第十話 出立前夜
カシミルドの部屋の前で、シエルは戻ってきたカンナと鉢合わせた。
「あ。カシィ君の制服。ありがとうございます。まだ寝ていましたか?」
制服を抱えたカンナがシエルに申し訳なさそうに尋ねる。シエルはカンナをまじまじと見返した。
確か、宿屋で働く庶民だそうだ。
小柄で怪力? で、黒の一族の人間でもあるらしいが……ただの庶民が視察団についてくるなんて、どうも納得がいかない。
この少女もカシミルドも、どこの馬の骨とも分からない輩と行動を共にすることが不安で仕方なかった。
カンナはシエルの冷たい瞳に、緊張して顔を強ばらせる。
「あの。制服は私が届けます。お手を煩わせてしまってすみません」
「……これは必要なかった。俺はもう戻る」
シエルは不機嫌そう口にすると、踵を返し去っていった。
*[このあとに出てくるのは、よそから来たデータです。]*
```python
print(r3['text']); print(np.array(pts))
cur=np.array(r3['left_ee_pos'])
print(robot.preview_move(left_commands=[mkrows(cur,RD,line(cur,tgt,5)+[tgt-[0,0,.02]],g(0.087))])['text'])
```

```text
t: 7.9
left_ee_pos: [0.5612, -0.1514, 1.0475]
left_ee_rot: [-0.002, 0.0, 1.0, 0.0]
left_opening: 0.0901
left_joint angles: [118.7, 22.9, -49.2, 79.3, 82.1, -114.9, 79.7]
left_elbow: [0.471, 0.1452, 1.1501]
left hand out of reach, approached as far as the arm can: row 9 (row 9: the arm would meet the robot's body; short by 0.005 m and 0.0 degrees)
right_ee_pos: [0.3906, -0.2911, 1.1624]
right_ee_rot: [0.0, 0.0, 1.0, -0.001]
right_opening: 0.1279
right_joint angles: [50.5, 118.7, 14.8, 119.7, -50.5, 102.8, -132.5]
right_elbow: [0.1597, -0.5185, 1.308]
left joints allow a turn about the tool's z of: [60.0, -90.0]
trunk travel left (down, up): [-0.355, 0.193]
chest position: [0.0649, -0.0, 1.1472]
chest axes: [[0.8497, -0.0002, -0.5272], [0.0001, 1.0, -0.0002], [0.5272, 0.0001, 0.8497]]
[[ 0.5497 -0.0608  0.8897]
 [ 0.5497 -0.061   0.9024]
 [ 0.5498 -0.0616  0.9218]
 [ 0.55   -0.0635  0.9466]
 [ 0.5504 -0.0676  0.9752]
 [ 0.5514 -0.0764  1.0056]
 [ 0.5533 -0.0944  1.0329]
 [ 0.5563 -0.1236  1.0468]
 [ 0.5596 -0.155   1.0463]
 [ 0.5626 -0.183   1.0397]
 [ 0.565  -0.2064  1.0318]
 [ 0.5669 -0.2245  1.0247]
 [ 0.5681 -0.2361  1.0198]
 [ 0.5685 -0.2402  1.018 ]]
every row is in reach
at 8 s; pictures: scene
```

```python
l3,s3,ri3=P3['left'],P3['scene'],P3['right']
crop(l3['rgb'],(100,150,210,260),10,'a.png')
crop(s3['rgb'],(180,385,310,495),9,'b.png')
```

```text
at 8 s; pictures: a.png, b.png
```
カンナは緊張から解放されて、息をついた。
しかし、必要なかったとはどういう意味だろう。
部屋の扉を開けると、カンナはその意味がすぐに分かった。カシミルドの胸に手を当て、親しげに会話を楽しむユメアの姿が目に入った。
ユメアはカンナに気が付くと、瞳を曇らせる。
カシミルドはそんなことに気付きもせず、嬉しそうにカンナに話しかけた。その首元には、紫色の宝石が嵌め込まれたネックレスが光る。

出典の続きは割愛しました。